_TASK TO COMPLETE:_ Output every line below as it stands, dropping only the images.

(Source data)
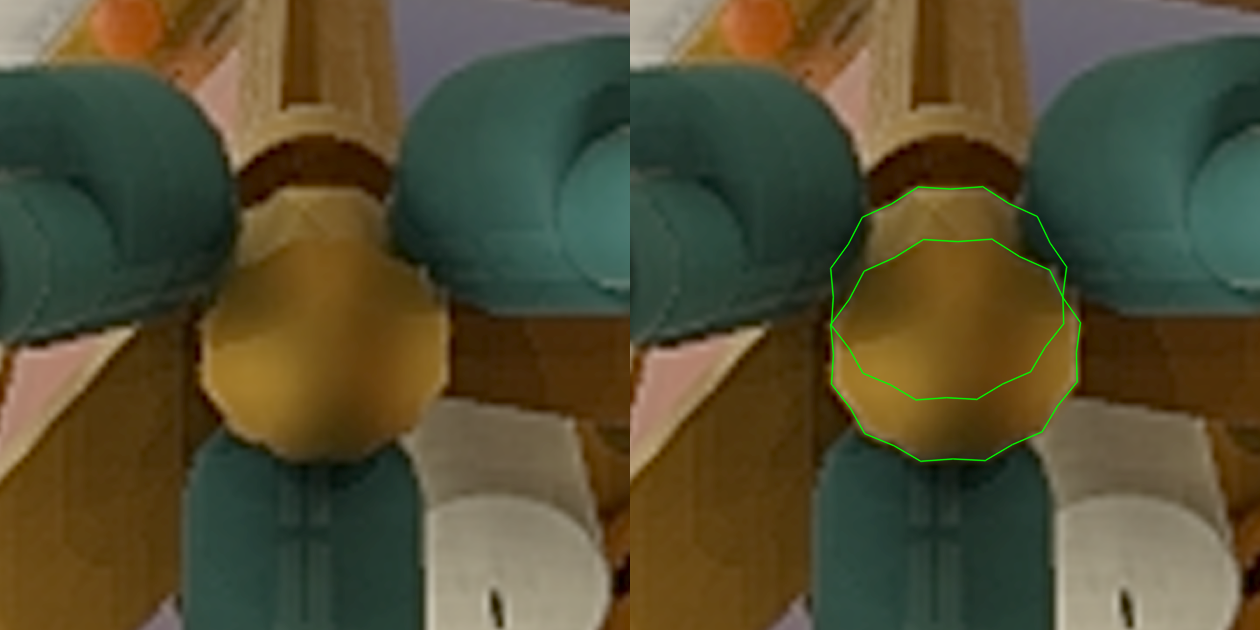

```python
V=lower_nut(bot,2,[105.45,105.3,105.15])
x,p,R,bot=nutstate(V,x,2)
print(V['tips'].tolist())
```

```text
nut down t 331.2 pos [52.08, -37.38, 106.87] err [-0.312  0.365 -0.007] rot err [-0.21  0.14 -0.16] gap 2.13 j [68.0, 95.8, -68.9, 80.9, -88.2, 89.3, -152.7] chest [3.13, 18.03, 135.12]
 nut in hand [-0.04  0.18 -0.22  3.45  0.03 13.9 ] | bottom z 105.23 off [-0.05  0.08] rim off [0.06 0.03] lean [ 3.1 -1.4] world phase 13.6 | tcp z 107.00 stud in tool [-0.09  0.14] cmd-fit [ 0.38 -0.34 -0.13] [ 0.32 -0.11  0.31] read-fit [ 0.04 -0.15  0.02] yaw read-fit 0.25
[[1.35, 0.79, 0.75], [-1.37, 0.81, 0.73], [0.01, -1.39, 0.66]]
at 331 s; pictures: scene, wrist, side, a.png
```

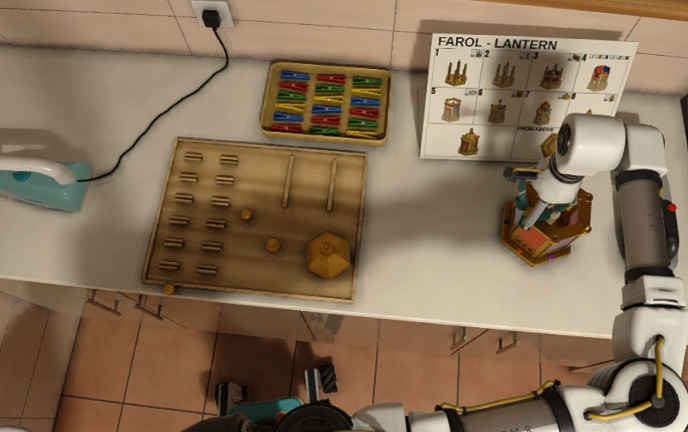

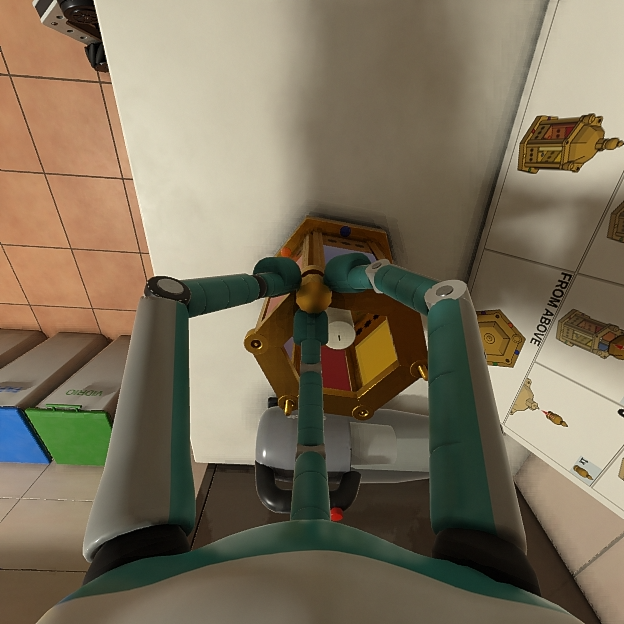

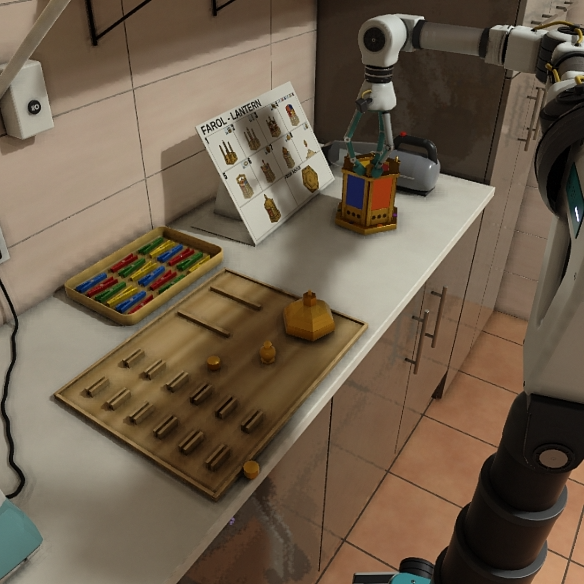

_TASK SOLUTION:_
```python
V=lower_nut(bot,2,[105.45,105.3,105.15])
x,p,R,bot=nutstate(V,x,2)
print(V['tips'].tolist())
```

```text
nut down t 331.2 pos [52.08, -37.38, 106.87] err [-0.312  0.365 -0.007] rot err [-0.21  0.14 -0.16] gap 2.13 j [68.0, 95.8, -68.9, 80.9, -88.2, 89.3, -152.7] chest [3.13, 18.03, 135.12]
 nut in hand [-0.04  0.18 -0.22  3.45  0.03 13.9 ] | bottom z 105.23 off [-0.05  0.08] rim off [0.06 0.03] lean [ 3.1 -1.4] world phase 13.6 | tcp z 107.00 stud in tool [-0.09  0.14] cmd-fit [ 0.38 -0.34 -0.13] [ 0.32 -0.11  0.31] read-fit [ 0.04 -0.15  0.02] yaw read-fit 0.25
[[1.35, 0.79, 0.75], [-1.37, 0.81, 0.73], [0.01, -1.39, 0.66]]
at 331 s; pictures: scene, wrist, side, a.png
```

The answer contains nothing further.